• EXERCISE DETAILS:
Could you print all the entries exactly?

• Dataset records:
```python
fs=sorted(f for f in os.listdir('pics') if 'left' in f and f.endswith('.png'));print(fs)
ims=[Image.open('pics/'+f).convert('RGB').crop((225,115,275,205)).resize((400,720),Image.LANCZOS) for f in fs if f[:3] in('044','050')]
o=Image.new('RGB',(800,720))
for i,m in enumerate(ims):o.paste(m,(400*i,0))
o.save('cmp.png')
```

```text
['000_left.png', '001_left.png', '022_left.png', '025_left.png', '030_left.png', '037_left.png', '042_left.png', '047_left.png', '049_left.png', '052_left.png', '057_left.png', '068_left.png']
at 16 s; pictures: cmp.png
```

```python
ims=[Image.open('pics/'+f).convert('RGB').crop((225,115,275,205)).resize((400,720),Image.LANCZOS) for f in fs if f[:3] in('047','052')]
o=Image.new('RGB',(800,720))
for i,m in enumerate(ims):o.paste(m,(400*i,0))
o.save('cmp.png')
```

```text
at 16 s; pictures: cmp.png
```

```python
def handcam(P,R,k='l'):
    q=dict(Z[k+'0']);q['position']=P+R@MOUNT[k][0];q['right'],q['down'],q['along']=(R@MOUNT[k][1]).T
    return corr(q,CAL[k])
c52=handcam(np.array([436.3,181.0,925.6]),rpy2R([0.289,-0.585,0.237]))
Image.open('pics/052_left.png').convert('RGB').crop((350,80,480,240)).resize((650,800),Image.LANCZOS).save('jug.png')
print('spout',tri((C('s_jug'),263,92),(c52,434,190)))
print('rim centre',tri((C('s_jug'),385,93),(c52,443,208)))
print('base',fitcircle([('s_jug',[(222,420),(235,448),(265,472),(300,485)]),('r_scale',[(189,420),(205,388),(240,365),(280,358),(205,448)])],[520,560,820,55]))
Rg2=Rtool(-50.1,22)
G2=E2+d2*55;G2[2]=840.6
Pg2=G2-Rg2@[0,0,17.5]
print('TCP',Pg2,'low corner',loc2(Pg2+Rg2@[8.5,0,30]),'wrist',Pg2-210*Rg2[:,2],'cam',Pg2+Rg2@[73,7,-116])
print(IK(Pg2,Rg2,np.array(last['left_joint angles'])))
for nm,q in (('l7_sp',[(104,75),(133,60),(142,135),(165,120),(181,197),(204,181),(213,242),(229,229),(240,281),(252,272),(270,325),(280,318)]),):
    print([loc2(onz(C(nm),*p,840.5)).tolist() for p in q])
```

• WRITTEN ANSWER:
```python
fs=sorted(f for f in os.listdir('pics') if 'left' in f and f.endswith('.png'));print(fs)
ims=[Image.open('pics/'+f).convert('RGB').crop((225,115,275,205)).resize((400,720),Image.LANCZOS) for f in fs if f[:3] in('044','050')]
o=Image.new('RGB',(800,720))
for i,m in enumerate(ims):o.paste(m,(400*i,0))
o.save('cmp.png')
```

```text
['000_left.png', '001_left.png', '022_left.png', '025_left.png', '030_left.png', '037_left.png', '042_left.png', '047_left.png', '049_left.png', '052_left.png', '057_left.png', '068_left.png']
at 16 s; pictures: cmp.png
```

```python
ims=[Image.open('pics/'+f).convert('RGB').crop((225,115,275,205)).resize((400,720),Image.LANCZOS) for f in fs if f[:3] in('047','052')]
o=Image.new('RGB',(800,720))
for i,m in enumerate(ims):o.paste(m,(400*i,0))
o.save('cmp.png')
```

```text
at 16 s; pictures: cmp.png
```

```python
def handcam(P,R,k='l'):
    q=dict(Z[k+'0']);q['position']=P+R@MOUNT[k][0];q['right'],q['down'],q['along']=(R@MOUNT[k][1]).T
    return corr(q,CAL[k])
c52=handcam(np.array([436.3,181.0,925.6]),rpy2R([0.289,-0.585,0.237]))
Image.open('pics/052_left.png').convert('RGB').crop((350,80,480,240)).resize((650,800),Image.LANCZOS).save('jug.png')
print('spout',tri((C('s_jug'),263,92),(c52,434,190)))
print('rim centre',tri((C('s_jug'),385,93),(c52,443,208)))
print('base',fitcircle([('s_jug',[(222,420),(235,448),(265,472),(300,485)]),('r_scale',[(189,420),(205,388),(240,365),(280,358),(205,448)])],[520,560,820,55]))
Rg2=Rtool(-50.1,22)
G2=E2+d2*55;G2[2]=840.6
Pg2=G2-Rg2@[0,0,17.5]
print('TCP',Pg2,'low corner',loc2(Pg2+Rg2@[8.5,0,30]),'wrist',Pg2-210*Rg2[:,2],'cam',Pg2+Rg2@[73,7,-116])
print(IK(Pg2,Rg2,np.array(last['left_joint angles'])))
for nm,q in (('l7_sp',[(104,75),(133,60),(142,135),(165,120),(181,197),(204,181),(213,242),(229,229),(240,281),(252,272),(270,325),(280,318)]),):
    print([loc2(onz(C(nm),*p,840.5)).tolist() for p in q])
```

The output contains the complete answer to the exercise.